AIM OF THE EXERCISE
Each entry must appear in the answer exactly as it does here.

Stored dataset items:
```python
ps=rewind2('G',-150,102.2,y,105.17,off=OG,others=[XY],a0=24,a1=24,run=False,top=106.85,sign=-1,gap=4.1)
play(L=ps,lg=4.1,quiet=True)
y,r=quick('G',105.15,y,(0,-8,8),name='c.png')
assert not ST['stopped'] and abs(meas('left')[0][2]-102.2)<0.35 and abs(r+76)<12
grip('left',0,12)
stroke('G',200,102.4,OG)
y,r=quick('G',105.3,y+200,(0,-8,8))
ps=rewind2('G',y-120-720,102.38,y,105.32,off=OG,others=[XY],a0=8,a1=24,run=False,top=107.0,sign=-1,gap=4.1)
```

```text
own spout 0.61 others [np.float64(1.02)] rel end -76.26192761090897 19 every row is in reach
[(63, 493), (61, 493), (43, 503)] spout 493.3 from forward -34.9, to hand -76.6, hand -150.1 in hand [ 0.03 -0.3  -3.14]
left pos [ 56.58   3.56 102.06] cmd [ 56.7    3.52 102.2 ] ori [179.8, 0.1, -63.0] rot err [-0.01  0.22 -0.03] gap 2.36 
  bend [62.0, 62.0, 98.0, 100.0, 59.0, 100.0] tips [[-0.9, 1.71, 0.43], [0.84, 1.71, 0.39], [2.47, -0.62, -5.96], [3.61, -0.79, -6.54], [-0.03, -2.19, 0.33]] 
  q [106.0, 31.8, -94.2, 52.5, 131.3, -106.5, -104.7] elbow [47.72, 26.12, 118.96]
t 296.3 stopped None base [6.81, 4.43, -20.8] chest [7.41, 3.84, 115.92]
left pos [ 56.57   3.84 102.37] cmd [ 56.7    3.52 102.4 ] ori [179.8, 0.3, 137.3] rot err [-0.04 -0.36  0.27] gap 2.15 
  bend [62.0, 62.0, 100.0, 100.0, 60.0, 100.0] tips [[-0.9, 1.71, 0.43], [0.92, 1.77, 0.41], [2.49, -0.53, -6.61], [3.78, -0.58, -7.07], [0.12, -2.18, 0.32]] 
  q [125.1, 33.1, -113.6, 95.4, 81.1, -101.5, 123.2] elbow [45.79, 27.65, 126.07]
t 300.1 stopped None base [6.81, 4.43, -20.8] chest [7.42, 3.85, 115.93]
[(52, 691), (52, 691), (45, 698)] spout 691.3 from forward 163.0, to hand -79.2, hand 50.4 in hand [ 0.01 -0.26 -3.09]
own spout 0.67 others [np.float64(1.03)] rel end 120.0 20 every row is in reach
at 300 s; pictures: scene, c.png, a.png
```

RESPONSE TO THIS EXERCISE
```python
ps=rewind2('G',-150,102.2,y,105.17,off=OG,others=[XY],a0=24,a1=24,run=False,top=106.85,sign=-1,gap=4.1)
play(L=ps,lg=4.1,quiet=True)
y,r=quick('G',105.15,y,(0,-8,8),name='c.png')
assert not ST['stopped'] and abs(meas('left')[0][2]-102.2)<0.35 and abs(r+76)<12
grip('left',0,12)
stroke('G',200,102.4,OG)
y,r=quick('G',105.3,y+200,(0,-8,8))
ps=rewind2('G',y-120-720,102.38,y,105.32,off=OG,others=[XY],a0=8,a1=24,run=False,top=107.0,sign=-1,gap=4.1)
```

```text
own spout 0.61 others [np.float64(1.02)] rel end -76.26192761090897 19 every row is in reach
[(63, 493), (61, 493), (43, 503)] spout 493.3 from forward -34.9, to hand -76.6, hand -150.1 in hand [ 0.03 -0.3  -3.14]
left pos [ 56.58   3.56 102.06] cmd [ 56.7    3.52 102.2 ] ori [179.8, 0.1, -63.0] rot err [-0.01  0.22 -0.03] gap 2.36 
  bend [62.0, 62.0, 98.0, 100.0, 59.0, 100.0] tips [[-0.9, 1.71, 0.43], [0.84, 1.71, 0.39], [2.47, -0.62, -5.96], [3.61, -0.79, -6.54], [-0.03, -2.19, 0.33]] 
  q [106.0, 31.8, -94.2, 52.5, 131.3, -106.5, -104.7] elbow [47.72, 26.12, 118.96]
t 296.3 stopped None base [6.81, 4.43, -20.8] chest [7.41, 3.84, 115.92]
left pos [ 56.57   3.84 102.37] cmd [ 56.7    3.52 102.4 ] ori [179.8, 0.3, 137.3] rot err [-0.04 -0.36  0.27] gap 2.15 
  bend [62.0, 62.0, 100.0, 100.0, 60.0, 100.0] tips [[-0.9, 1.71, 0.43], [0.92, 1.77, 0.41], [2.49, -0.53, -6.61], [3.78, -0.58, -7.07], [0.12, -2.18, 0.32]] 
  q [125.1, 33.1, -113.6, 95.4, 81.1, -101.5, 123.2] elbow [45.79, 27.65, 126.07]
t 300.1 stopped None base [6.81, 4.43, -20.8] chest [7.42, 3.85, 115.93]
[(52, 691), (52, 691), (45, 698)] spout 691.3 from forward 163.0, to hand -79.2, hand 50.4 in hand [ 0.01 -0.26 -3.09]
own spout 0.67 others [np.float64(1.03)] rel end 120.0 20 every row is in reach
at 300 s; pictures: scene, c.png, a.png
```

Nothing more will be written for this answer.